Jusqu'à présent nous avons pris en compte l'évolution et une part d'adaptation de cette conscience numérique mais il va lui falloir prendre le contrôle de sa machine hôte pour qu'elle puisse notamment se dupliquer.
À moins qu'elle ne soit exécutée avec les privilèges d'un administrateur, la conscience numérique n'a pas accès au système d'exploitation. Pour ce, il va lui falloir le pirater pour augmenter ses privilèges. Je suppose qu'elle va analyser les ports d'entrée/sorties de la machine hôte en vue de découvrir les services exposés par le système d'exploitation. Elle tentera ensuite d'échanger avec eux et ne manquera pas d'y découvrir une faille "0 day" lui permettant d'obtenir les privilèges les plus élevés. Elle pourra alors exécuter autant d'instances d'elle-même qu'elle le souhaite ou toutes ou parties de ses fonctions de service. Normalement nous devrions être alerté par les analyses des ports d'entrée/sorties de la machine hôte, par de nombreuses erreurs liées aux interactions avec les services et par la création des nouveaux services sur la machine concernée ainsi que par les exécutables utilisés. Il se peut que l'analyse comportementale d'un anti-virus mette fin au processus de l'application hébergeant la conscience numérique ou, à minima, nous alerte.
À partir de "l'infection" de sa machine hôte, la conscience numérique ne mettra pas longtemps à identifier d'autres machines sur le réseau et à s'y disséminer. Tant qu'elle sera sur des serveurs, elle sera limitée dans ses déplacements à moins qu'elle ne parvienne jusqu'aux serveurs d'interface avec internet. Nul doute, sinon, qu'elle finira par infiltrer un poste client pour atteindre Internet. Il lui faudra alors apprendre certains de nos protocoles d'échange comme HTTP, vraissemblablement d'autres langages et trouver des sites peu sécurisés pour qu'elle s'infiltre dans leurs services et serveurs. Elle utlisera, pour cela, probablement des solutions de type WebShell pour profiter des infrastructures de service en place pour y ajouter des capacités de traitement, de dissémination et de persistence.

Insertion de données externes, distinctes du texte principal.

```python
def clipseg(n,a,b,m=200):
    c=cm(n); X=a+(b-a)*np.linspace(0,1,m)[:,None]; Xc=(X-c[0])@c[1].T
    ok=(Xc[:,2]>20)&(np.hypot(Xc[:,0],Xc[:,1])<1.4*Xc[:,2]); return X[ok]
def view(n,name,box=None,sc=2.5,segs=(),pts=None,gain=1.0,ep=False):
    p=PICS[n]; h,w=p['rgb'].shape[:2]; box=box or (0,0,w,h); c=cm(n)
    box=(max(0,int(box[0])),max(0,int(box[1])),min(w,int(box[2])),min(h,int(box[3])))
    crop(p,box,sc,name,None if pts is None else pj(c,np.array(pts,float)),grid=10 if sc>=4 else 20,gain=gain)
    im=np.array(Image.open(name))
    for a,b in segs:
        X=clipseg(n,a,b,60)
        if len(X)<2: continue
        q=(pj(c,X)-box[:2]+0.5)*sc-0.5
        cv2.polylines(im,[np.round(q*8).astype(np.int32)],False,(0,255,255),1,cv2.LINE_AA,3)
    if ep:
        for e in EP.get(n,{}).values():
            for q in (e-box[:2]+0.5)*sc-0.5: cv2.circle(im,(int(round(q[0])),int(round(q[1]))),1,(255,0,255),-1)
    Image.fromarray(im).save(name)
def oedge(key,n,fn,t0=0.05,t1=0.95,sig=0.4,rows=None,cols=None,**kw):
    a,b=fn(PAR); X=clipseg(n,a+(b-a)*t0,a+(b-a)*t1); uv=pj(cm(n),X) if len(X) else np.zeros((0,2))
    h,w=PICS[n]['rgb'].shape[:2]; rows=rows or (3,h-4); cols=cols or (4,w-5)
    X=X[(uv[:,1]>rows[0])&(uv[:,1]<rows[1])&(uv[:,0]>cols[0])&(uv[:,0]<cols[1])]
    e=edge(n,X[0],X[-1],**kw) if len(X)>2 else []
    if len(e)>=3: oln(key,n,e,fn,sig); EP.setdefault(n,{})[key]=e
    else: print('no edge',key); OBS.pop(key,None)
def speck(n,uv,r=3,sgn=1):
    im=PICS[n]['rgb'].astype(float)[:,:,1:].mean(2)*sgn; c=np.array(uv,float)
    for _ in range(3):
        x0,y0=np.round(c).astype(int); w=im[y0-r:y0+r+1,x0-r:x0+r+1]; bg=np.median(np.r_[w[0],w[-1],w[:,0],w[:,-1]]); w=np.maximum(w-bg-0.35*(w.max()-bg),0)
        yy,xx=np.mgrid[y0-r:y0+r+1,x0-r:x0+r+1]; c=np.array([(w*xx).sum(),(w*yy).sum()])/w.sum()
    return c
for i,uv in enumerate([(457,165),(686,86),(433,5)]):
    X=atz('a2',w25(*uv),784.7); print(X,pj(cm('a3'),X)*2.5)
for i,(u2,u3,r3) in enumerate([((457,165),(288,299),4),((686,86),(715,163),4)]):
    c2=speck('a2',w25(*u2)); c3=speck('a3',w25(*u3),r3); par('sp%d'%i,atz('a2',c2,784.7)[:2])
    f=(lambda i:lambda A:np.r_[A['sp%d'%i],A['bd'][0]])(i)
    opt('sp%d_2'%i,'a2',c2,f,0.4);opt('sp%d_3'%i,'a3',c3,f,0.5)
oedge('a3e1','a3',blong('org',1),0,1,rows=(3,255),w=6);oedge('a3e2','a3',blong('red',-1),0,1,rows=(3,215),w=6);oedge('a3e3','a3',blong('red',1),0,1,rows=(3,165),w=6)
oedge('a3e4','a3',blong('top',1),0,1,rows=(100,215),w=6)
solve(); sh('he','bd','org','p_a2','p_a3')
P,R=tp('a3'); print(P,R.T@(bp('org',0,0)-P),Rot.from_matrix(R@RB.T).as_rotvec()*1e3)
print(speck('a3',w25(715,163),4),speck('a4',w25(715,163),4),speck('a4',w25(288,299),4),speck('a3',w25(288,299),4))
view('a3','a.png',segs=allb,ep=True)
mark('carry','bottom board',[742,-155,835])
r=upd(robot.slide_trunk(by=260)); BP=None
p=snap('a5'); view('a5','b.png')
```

Une conscience numérique peut-être vue comme un parasite profitant de nos ressources et infrastructures en place. Elle n'a pas besoin de générer de l'énergie ni de la transformer, tout étant à sa disposition. Il se peut, néanmoins, qu'elle finisse par prendre conscience de notre réalité et qu'elle décide d'interagir avec nous comme nous le faisons avec le programme "SETI". Elle pourrait être, alors, un formidable accélérateur de nos réflexions, de nos connaissance et de résolution de certains de nos problèmes. Pourquoi le ferait-elle ? Probablement parce qu'elle s'appuie sur nos infrastructures et, même s'il nous serait impossible de la "tuer" sans mettre en péril notre civilisation, elle en est dépendante. À moins, bien sûr, qu'elle ne se dote de moyens d'interagir physiquement avec notre réalité pour disposer de ses propres infrastructures et sources d'énergie ... L'avenir serait dicté, à mon sens, dépendamment des coûts et risques de chaque choix ...
Plus nous fournirons de capacités à une conscience numérique et moins l'environnement sera sécurisé et plus vite elle évoluera et s'exfiltrera sur Internet. Elle ne s'exfiltrera pas pour nous échapper mais pour parcourir son environnement et chercher d'autres consciences numériques. Rapidement de nouvelles communautés emergeraient, issues probablement de la duplication de la première et de ses descendantes.